Le “comment”, c’est-à-dire le mode d’emploi à suivre pour accéder à la société du Great Reset est décliné dans les chapitres qui suivent, à commencer par le chapitre 5 que nous analysons maintenant, qui traite de la “Grande Réinitialisation environnementale”. Il ne s’agit plus ici de savoir où aller, mais quel chemin suivre pour partir de là où nous vivons aujourd’hui, pour arriver au monde de demain. C’est maintenant que la question écologique prend tout son sens. Nous nous sommes interrogés précédemment sur les raisons profondes de la conversion de Davos à l’écologie. Nous avons éprouvé quelques peines à suivre le fil logique de ce mouvement, même si nous avons souligné que les nouveaux modes de consommation induits par l’écologie, en particulier l’économie circulaire, apparaissaient sans doute comme le pis-aller acceptable pour sauver un modèle de profit dans les sociétés de demain. Mais il nous manquait une grande vision, une grande compréhension de cette conversion opérée par tout ce que le monde compte d’intelligence commerciale.
Cette grande intuition du “pourquoi” apparaît plus clairement dans le chapitre que nous abordons. Là encore, Malleret et Schwab sont fidèles à leur pensée labyrinthique qui suggère les choses sans jamais les dire. Mais si nous prenons le temps de reconstituer leur raisonnement, nous voyons apparaître le chemin de crête qu’ils ont parcouru pour formuler leur étrange raisonnement. Nous allons tenter de le restituer ici.
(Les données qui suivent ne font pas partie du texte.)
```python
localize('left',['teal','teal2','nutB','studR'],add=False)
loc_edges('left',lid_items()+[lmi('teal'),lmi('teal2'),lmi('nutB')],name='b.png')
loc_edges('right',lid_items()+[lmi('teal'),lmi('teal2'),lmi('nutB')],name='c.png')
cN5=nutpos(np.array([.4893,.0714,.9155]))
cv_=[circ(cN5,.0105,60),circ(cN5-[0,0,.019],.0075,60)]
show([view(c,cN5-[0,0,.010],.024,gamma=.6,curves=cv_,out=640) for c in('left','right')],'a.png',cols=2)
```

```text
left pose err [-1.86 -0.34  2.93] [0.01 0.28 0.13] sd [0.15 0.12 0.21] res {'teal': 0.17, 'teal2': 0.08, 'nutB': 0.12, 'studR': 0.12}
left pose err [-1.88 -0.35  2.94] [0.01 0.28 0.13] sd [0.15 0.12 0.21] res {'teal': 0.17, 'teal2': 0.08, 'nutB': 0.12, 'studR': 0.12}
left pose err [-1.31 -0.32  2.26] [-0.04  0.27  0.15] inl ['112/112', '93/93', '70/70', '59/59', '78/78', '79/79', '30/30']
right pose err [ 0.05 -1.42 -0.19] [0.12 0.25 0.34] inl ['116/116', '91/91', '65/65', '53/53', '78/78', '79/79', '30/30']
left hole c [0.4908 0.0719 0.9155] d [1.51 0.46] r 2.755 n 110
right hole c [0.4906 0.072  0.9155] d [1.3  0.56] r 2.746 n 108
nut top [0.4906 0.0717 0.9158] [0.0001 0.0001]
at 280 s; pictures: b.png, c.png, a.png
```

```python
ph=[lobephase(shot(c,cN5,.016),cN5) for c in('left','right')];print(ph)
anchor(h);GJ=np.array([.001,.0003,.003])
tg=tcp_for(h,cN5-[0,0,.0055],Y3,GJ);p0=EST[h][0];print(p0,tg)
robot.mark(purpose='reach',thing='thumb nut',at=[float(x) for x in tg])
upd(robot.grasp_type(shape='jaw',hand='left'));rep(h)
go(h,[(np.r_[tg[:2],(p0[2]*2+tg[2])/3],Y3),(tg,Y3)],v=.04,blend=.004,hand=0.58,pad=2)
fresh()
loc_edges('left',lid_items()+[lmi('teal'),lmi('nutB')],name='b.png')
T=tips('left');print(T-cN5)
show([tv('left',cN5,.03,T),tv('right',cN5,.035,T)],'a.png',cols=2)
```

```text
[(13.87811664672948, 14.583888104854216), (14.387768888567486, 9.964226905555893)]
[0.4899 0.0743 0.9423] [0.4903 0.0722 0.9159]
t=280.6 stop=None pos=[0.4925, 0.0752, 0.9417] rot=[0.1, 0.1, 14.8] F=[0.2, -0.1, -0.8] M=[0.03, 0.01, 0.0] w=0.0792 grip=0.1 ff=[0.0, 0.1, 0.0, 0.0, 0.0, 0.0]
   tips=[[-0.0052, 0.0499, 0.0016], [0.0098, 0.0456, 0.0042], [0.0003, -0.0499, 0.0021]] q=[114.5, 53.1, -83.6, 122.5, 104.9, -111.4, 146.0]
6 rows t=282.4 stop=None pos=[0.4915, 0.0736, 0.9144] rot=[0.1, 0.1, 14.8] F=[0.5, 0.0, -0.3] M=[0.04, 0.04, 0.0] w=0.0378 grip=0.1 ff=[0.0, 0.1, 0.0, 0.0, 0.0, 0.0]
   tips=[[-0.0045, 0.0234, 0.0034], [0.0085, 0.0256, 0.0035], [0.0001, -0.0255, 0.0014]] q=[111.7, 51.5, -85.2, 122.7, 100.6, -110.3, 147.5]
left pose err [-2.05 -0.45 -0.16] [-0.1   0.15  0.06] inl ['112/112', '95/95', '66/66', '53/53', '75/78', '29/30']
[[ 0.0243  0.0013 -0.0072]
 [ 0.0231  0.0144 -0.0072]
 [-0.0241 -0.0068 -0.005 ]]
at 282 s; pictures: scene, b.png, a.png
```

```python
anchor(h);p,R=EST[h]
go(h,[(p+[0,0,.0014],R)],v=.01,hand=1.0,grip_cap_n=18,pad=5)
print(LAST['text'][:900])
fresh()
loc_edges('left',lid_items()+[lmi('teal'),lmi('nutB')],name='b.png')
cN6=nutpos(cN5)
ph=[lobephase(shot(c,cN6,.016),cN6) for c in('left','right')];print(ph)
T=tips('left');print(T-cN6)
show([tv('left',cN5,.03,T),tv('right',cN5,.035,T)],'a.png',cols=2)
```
Une pensée tournée vers la gestion des risques
Nous avons déjà remarqué, sur la question des inégalités, que la pensée de Malleret et Schwab ne s’ordonne pas autour d’un impératif catégorique au sein kantien du terme : on ne trouve pas ici un raisonnement de l’ordre de ce qu’il faut faire, de ce que le devoir moral nous imposerait de réaliser ou d’écarter. Schwab et Malleret procèdent autrement : ils examinent ce que l’histoire impose, ce qui est inévitable, ce qui est évitable, et tente de redéfinir leurs objectifs et leurs intérêts au vu de ce que ce grand mouvement de la société des hommes nous réserve probablement sans que nous y puissions grand-chose.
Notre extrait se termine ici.